A TEACHER who was forced to leave her job after giving birth to a Bolton priest's love child today talked of her victory in a sex discrimination case against the school governors who sacked her.
An Employment Appeal Tribunal ruled that religious education teacher, Monika O'Neill, was discriminated against when she was forced to leave her job after the birth of her baby.
And the 31-year-old mum declared: "I'm delighted."
She hit the national headlines in 1992 after the BEN revealed that Father Christopher O'Neill was the father of her baby daughter.
Father O'Neill eventually quit the church to marry Monika Kocanek.

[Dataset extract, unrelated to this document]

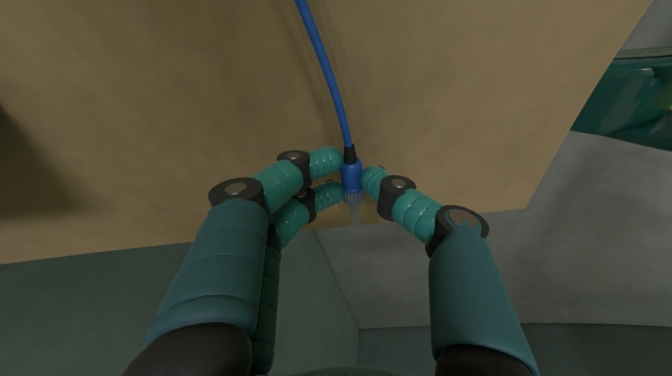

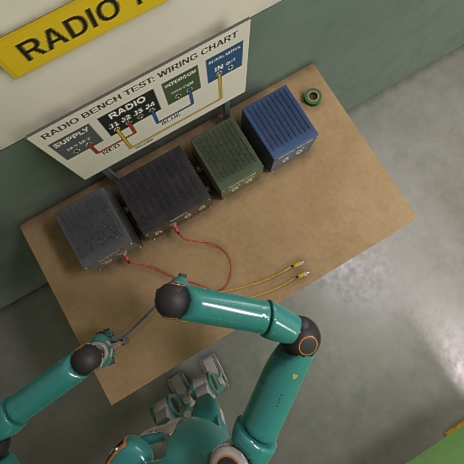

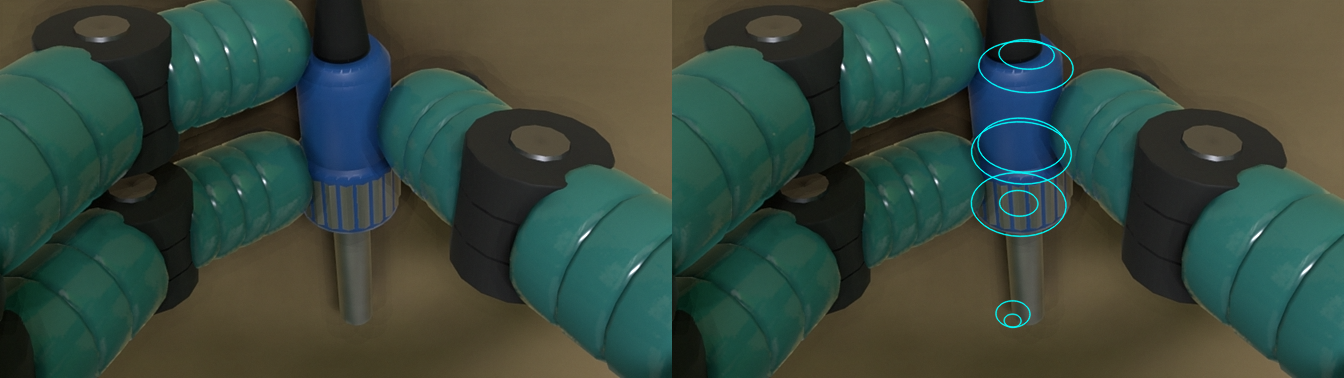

They now have two other children - both sons - and have embarked on a new life together in Northamptonshire. They are now waiting to see if governors at St Thomas More RC School in Bedford are going to appeal against the tribunal's ruling following a two-day hearing last week. The finding follows a two year court battle.
In 1994 the governors at the catholic school accepted that the teacher was unfairly dismissed but they rejected the sex discrimination charge. An industrial tribunal at the time decided she was not discriminated against.

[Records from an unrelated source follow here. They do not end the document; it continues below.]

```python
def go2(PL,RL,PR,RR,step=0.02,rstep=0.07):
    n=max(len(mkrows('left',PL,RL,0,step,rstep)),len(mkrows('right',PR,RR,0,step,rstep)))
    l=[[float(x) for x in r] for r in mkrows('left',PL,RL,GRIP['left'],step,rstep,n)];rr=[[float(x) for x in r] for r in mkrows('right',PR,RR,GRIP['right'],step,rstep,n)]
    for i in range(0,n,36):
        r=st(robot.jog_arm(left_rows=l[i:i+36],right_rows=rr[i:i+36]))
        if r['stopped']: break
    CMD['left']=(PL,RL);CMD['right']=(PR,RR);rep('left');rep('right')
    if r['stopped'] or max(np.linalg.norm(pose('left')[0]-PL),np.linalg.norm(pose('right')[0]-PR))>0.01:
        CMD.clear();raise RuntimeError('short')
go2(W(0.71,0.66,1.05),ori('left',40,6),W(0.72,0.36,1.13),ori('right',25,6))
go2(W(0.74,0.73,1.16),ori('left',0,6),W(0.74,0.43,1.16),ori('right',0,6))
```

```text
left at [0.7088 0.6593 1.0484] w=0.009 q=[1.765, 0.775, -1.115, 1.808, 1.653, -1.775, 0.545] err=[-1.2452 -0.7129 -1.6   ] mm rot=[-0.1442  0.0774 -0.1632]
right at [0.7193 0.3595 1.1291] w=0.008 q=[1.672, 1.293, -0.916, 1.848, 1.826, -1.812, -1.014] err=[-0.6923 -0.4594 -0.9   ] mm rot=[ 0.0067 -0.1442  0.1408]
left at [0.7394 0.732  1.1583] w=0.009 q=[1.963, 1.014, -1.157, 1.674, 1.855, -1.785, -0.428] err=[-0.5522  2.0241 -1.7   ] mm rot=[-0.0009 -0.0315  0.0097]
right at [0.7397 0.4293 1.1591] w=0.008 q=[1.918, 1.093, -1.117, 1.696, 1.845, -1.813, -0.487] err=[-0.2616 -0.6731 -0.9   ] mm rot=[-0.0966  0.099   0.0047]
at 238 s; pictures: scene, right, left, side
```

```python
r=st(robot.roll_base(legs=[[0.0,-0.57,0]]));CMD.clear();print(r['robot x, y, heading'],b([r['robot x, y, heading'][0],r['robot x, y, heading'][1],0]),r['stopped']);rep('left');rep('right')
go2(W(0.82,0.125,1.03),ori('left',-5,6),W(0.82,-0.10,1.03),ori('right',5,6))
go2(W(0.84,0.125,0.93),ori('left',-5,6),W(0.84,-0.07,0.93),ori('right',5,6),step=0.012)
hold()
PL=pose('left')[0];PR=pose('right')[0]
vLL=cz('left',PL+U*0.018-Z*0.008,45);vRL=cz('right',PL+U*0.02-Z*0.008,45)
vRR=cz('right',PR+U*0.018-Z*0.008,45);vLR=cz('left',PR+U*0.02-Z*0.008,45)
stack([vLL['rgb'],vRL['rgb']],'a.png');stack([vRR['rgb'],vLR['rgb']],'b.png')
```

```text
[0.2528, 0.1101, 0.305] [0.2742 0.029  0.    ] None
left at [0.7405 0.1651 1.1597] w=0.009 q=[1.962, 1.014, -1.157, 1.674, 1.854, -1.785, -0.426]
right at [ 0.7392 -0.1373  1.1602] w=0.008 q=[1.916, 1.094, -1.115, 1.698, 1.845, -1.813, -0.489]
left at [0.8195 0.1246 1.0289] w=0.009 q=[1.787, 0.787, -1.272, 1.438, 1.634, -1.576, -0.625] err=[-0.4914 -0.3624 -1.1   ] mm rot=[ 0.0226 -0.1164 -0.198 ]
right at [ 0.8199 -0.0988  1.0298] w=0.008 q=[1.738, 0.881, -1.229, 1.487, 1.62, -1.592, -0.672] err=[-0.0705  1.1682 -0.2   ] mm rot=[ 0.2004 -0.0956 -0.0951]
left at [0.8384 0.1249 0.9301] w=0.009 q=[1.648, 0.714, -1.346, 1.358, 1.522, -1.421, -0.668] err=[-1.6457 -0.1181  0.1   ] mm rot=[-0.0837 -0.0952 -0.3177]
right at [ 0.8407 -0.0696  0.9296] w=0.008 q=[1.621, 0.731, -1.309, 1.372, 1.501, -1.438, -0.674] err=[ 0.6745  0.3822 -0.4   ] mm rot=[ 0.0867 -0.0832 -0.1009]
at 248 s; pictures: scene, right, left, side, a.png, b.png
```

Mrs O'Neill was told not to return to the the Bedford school at the start of the September term in 1992 after the birth of her daughter, Jennifer. Her affair with Father O'Neill had ended five months before their daughter was born. He eventually left the priesthood to marry the mother of his love child. Neither of them have been able to find work since. A relieved Mrs O'Neill said she was "delighted" with the findings of the tribunal.
"It is a great weight off our minds," Mrs O'Neill told the BEN. "It has been a long time but I was determined that justice should be done and was quite prepared to take this matter to the European Court if I had to.
"The tribunal has declared that I was discriminated against by the school governors on the grounds of my sex."
Their daughter Jennifer, who sparked the outcry at the time, celebrated her fourth birthday last week.
The couple are regularly in touch with Father O'Neill's family who still live in Bolton. "Life has been hard for us both but we now have to get on with the rest of our lives. Thankfully though our families have been very supportive."